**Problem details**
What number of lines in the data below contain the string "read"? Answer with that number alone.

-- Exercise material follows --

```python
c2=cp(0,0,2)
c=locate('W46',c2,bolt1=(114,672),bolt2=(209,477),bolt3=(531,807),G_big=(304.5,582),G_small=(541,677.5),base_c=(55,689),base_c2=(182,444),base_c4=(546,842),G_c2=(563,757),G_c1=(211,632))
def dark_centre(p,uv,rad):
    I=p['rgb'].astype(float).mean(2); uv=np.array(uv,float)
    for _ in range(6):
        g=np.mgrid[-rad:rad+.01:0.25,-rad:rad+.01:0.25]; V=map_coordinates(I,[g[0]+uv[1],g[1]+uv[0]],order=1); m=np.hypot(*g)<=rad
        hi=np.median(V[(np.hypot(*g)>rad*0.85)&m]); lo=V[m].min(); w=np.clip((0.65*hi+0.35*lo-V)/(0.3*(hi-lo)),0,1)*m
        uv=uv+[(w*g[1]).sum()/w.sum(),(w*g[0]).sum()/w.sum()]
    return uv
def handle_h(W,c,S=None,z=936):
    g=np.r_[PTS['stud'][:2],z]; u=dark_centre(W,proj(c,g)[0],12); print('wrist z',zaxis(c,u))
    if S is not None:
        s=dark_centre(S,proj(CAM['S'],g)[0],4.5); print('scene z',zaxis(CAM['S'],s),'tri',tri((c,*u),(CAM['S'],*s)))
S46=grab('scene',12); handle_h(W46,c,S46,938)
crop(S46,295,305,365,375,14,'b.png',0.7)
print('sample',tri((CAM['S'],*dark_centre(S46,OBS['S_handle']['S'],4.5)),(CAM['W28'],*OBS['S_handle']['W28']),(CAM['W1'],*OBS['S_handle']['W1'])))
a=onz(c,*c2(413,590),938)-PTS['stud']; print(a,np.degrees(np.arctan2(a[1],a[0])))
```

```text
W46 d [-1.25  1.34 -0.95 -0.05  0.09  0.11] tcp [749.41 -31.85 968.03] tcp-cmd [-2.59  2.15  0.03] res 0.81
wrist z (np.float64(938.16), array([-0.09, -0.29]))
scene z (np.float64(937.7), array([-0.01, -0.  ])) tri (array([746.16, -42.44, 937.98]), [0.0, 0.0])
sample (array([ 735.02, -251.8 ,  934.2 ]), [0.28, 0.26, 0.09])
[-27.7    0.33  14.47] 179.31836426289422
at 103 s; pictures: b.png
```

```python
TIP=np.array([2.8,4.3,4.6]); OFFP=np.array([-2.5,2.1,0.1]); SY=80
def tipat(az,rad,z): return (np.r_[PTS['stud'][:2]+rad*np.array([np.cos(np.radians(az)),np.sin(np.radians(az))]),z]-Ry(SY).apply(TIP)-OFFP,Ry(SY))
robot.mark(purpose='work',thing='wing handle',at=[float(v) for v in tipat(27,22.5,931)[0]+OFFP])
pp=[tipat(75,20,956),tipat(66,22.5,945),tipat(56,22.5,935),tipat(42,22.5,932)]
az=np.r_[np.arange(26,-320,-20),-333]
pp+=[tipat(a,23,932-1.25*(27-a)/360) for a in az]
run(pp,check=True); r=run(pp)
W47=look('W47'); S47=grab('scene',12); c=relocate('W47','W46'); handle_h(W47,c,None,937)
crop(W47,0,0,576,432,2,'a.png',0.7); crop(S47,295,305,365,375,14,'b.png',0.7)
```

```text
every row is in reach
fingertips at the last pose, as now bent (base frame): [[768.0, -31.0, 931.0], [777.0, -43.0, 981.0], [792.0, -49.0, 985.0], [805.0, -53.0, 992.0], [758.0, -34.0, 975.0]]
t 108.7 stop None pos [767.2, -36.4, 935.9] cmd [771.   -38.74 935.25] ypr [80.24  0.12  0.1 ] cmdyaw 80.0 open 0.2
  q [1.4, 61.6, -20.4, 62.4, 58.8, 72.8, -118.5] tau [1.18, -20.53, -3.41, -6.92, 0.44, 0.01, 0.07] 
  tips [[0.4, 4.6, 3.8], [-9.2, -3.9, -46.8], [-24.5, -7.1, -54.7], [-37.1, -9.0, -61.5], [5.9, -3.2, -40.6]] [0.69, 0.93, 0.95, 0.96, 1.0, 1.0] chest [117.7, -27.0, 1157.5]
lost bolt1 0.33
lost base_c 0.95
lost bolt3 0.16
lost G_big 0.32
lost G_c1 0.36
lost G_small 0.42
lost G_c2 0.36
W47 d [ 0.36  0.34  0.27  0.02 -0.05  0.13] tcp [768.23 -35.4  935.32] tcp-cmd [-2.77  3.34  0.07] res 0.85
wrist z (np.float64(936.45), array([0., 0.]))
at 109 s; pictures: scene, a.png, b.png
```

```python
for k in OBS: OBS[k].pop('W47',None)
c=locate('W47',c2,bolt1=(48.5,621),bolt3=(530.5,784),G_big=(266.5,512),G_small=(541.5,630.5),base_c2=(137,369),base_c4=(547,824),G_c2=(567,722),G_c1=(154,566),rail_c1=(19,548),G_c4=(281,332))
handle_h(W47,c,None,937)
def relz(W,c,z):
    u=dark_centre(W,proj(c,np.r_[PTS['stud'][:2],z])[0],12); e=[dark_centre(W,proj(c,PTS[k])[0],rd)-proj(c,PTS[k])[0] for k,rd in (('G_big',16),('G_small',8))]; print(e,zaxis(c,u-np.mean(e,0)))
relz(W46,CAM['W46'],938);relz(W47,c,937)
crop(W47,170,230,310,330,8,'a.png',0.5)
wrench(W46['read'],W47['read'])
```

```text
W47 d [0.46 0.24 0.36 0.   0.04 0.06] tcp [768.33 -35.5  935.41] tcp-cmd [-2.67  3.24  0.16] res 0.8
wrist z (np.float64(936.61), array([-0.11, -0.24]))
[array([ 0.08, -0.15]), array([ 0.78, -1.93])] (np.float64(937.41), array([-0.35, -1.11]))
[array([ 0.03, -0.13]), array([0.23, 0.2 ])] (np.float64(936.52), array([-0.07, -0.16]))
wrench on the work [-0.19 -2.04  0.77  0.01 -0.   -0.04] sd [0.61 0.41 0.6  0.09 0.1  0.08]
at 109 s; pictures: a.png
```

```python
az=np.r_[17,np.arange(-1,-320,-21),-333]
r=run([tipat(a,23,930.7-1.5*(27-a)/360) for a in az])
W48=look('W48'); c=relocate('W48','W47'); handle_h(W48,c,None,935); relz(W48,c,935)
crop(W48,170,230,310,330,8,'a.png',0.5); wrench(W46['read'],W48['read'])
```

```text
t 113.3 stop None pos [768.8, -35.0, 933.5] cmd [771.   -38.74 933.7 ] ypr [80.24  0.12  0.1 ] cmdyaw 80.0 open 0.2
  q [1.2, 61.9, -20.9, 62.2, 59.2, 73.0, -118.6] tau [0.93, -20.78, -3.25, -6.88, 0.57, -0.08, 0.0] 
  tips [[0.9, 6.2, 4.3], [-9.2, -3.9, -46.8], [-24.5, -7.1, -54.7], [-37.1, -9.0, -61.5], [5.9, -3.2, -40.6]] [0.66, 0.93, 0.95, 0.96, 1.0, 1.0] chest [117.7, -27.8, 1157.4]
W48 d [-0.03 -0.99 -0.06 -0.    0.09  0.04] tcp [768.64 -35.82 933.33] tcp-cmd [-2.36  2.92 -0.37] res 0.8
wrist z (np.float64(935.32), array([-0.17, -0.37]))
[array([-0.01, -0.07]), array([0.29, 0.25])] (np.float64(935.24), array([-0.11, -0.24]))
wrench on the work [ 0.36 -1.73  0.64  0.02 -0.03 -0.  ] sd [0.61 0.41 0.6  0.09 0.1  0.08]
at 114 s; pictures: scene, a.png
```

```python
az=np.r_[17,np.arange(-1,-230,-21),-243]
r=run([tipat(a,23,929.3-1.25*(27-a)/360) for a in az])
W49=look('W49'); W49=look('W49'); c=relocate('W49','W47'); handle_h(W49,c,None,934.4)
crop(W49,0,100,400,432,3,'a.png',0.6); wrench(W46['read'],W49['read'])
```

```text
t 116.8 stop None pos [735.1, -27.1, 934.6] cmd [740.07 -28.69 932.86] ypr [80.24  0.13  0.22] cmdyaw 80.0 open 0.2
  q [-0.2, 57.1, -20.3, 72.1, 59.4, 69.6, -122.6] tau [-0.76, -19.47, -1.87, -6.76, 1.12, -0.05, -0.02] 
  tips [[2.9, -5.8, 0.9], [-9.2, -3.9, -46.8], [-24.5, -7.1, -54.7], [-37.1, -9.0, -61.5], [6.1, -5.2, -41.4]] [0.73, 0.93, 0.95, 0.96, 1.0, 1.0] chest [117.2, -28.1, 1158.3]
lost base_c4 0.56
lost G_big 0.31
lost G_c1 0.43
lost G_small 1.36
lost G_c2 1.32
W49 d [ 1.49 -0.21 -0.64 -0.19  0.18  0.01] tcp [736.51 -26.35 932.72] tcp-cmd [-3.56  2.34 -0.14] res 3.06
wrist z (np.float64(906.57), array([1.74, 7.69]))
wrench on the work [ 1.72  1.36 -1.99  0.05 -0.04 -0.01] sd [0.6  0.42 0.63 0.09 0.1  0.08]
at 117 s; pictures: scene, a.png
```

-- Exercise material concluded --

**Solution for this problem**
3